Climate change: how will it hurt our tiniest life?

Professors Louis Schipper (left) and Vic Arcus (right) from the University of Waikato are looking at whether there's a single theory of temperature dependence that applies to life. Photo / Supplied

Climate change is poised to transform landscapes and coastlines – but what will it mean for those tiniest forms of life?

Kiwi researchers have begun a major study, spread across a range of time scales and global ecosystems, investigating whether there's a single theory of temperature dependence that applies to life.

"What we find can tell us more about how things have evolved through time as temperature has changed, and it will allow us to make better predictions about how the biology of the world is going to change as the world warms up," said one of the project's leaders, Professor Louis Schipper of Waikato University.

The crux of the study, supported with a $3m Marsden Fund grant, comes down to how enzymes - macromolecular biological catalysts that speed up chemical reactions in the body – affect biology at different temperatures.

"Enzymes have a weird response to temperature," explained study co-leader Professor Vic Arcus.

"But if everything biological needs enzymes, then the enzymes' response to temperature determines how biological systems respond to temperature."

That, he said, was fundamentally different to how chemical reactions, without enzymes, responded to temperature.

"It's like baking a cake versus baking bread. When baking a cake, you have chemical reactions that occur as the temperature increases. For example, you add baking soda to the mixture, put it in the oven, and the cake rises.

"When you bake bread, you add yeast which is a micro-organism.
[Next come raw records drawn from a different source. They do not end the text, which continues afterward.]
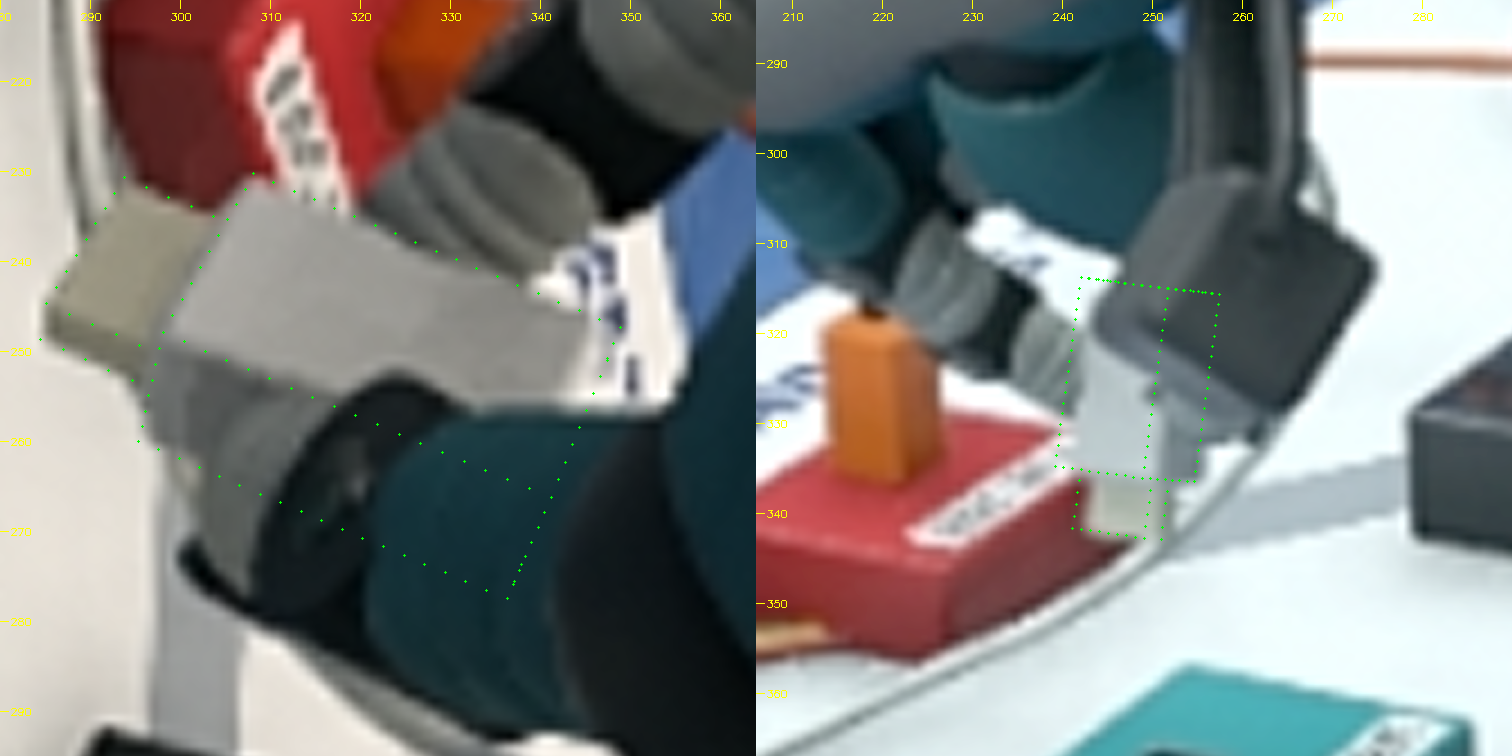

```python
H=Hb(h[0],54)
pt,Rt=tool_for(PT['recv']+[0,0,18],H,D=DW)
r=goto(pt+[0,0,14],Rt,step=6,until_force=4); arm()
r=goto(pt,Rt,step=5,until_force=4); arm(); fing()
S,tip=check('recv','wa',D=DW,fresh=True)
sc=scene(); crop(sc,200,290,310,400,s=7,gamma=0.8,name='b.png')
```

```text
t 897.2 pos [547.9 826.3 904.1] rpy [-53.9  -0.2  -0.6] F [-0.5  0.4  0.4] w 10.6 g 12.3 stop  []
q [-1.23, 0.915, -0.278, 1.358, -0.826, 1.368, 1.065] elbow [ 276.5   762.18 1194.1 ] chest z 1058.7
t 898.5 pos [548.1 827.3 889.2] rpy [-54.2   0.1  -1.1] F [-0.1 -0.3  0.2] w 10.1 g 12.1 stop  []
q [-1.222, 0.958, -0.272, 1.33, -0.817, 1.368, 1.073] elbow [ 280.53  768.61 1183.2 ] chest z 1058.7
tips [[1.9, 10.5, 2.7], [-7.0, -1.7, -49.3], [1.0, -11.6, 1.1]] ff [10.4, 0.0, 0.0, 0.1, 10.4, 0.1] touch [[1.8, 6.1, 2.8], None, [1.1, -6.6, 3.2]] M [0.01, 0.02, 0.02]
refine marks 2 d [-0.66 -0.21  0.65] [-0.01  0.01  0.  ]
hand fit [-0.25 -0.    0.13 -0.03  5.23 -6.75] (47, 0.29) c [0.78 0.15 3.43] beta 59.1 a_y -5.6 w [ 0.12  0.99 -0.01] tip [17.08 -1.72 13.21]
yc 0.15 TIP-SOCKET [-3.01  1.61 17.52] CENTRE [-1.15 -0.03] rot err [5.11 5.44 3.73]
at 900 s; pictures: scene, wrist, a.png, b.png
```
The way yeast responds to temperature is fundamentally different to the way a cake responds to temperature.

"If we understand how yeast responds and how enzymes in yeast respond to temperature, then we can understand how biology is going to behave as the temperature changes during the day, or between seasons or in a warming world."

Arcus and Schipper have been looking at the relationship between photosynthesis, or fixing carbon dioxide from the atmosphere and producing oxygen, and plant respiration, the process of plants taking in oxygen and releasing it as carbon dioxide.
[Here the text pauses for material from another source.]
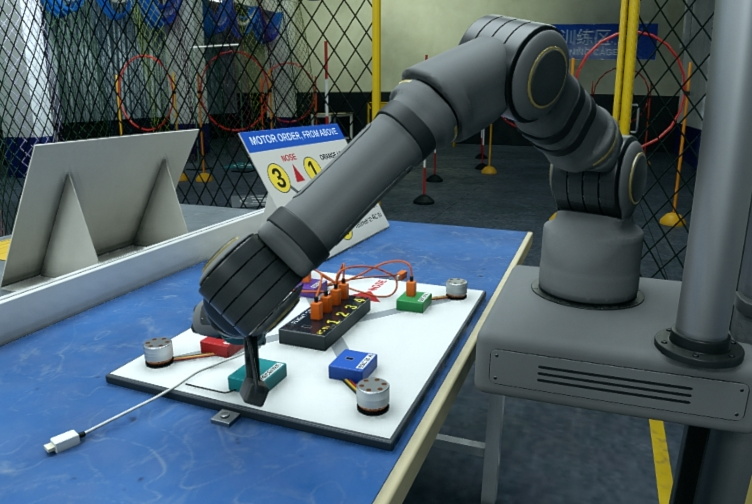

"The really significant example we're working on is what's going to happen to the carbon dioxide in the atmosphere as the temperature goes up," Arcus said.

"We're adding all this carbon dioxide from fossil fuel, but biology is responding to that and it's very unclear how biology is going to respond if temperatures continue to rise.

"If you want to know what the whole biosphere is going to do as the temperature goes up, you need to know what photosynthesis and respiration are going to do.

"Where will we need to intervene to sustain food and fibre production and biodiversity as ecosystems come under increasing heat stress?"

Their experiments will range from using computers to model how molecules change their behaviour with changing temperature, making direct measurements of enzyme activity, how carbon cycling in soil, plant photosynthesis, and using global data of decades of how ecosystems have responded to the last two decades of climate change.

If successful, they could answer whether there was a single theory for what was being observed across a range of scientific disciplines.

"Vic came up with this beautiful equation, and beautiful theory, that we are testing," Schipper said.

"We don't yet know if it's absolutely correct, but it comes from really strong theoretical background and it explains what we both observe, and what our other colleagues observe, in our respective scientific fields."